Bread also has to contend with competitive threats from BNPL firms that target the U.S. retail market and seek to sign agreements with Bread partners. These firms still make up a relatively small portion of U.S. retail, but Bread takes the threat seriously. The company’s acquisition of the original BNPL Bread company, as well as its decision to adopt the name as its own, were made with the intention of accelerating the introduction of its own competing offering.

As part of the LoyaltyOne allocation, Bread used the proceeds from the transaction to reduce its significant debt burden. This strategy is evaluated positively, as Bread uses significant borrowed funds, especially given the low credit quality of its portfolio of receivables, which historically has seen net write-offs well above the industry average. Experts still believe that more needs to be done to put Bread in a good financial position, but the additional income and associated debt reduction are a significant improvement in Bread’s balance sheet.
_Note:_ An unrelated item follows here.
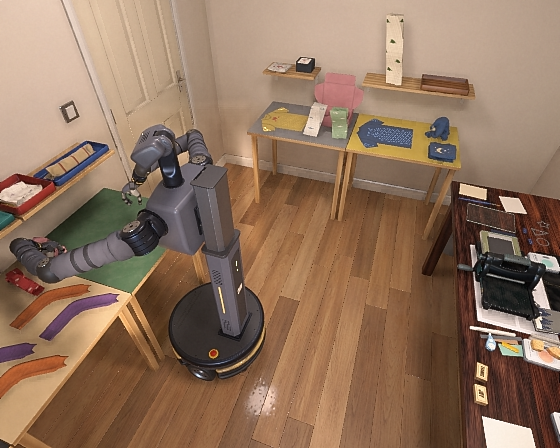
The timing behind these steps was well chosen; the cost of lending will rise as economic growth slows and credit card debt increases, leading to an increase in net write-offs across the industry, with Bread’s credit losses being the highest in our coverage. 
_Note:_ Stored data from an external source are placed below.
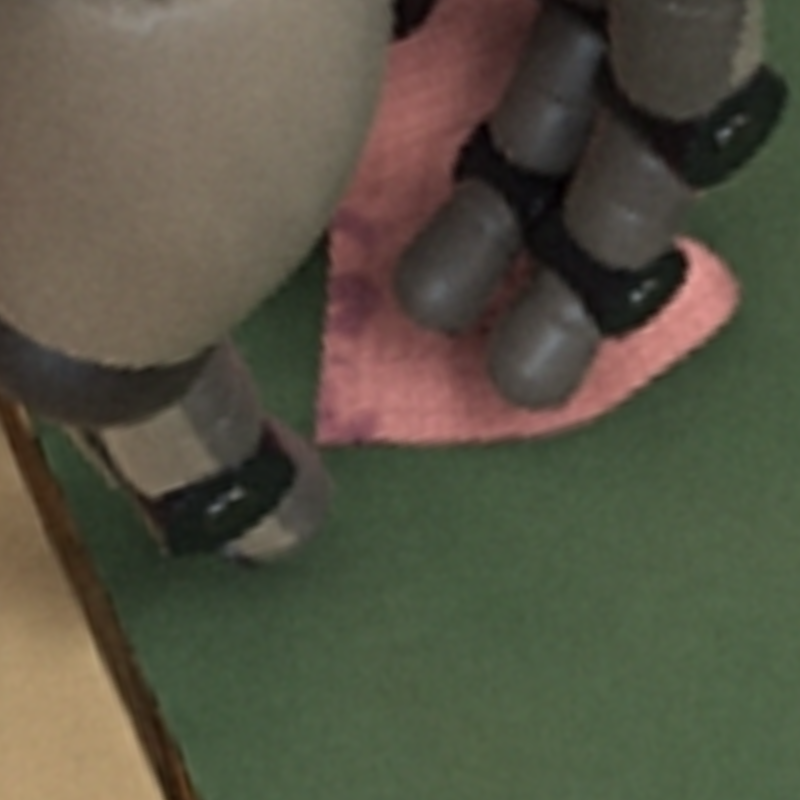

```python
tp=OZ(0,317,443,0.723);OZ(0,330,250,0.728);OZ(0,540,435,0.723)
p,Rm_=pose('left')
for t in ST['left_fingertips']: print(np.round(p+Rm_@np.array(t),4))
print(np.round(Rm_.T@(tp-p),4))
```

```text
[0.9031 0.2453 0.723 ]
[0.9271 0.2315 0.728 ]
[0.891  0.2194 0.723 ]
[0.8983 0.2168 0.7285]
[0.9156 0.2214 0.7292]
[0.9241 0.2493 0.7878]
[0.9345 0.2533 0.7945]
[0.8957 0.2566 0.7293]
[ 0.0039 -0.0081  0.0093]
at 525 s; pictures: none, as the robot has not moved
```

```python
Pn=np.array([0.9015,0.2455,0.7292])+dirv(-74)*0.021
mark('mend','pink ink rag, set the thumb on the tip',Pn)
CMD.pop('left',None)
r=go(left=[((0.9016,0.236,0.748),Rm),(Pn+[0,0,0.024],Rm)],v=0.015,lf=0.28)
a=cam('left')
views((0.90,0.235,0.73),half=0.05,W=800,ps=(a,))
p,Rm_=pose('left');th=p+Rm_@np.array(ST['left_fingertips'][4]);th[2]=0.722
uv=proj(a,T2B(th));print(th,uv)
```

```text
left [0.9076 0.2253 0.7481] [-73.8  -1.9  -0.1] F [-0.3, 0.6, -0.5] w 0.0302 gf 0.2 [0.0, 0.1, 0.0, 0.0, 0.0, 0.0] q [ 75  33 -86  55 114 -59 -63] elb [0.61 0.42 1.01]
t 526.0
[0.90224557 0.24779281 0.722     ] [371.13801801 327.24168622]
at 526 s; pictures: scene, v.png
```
On a more positive note, the company has made significant progress in expanding its retail deposit base, which currently accounts for more than a quarter of its total funding. This trend provides the company with a significant increase in net interest margin, which reduces its dependence on external financing.


Bulls opinion: 

– Bread Financial’s restructuring efforts have been very successful in reducing the company’s costs.This allowed it to effectively adapt to its smaller size and maintain profitability.

– Many Bread Financial partners rely on IT for data collection and loyalty programs. Switching costs protect these partnerships from competitive threats.

– The company’s credit card business is well capitalized, which will help protect Bread in the event of a deterioration in credit results.


Bears opinion:

– The cost of lending in Bread’s portfolio is significantly higher than that of similar companies, which exposes the firm to risk as economic conditions worsen.

– Bread Financial has a concentrated partner base, which makes it vulnerable to the loss of one or more larger partnerships.

– The company faces competitive threats from both promising firms offering BNPL services and large traditional banks, which often seek to poach its retail partners.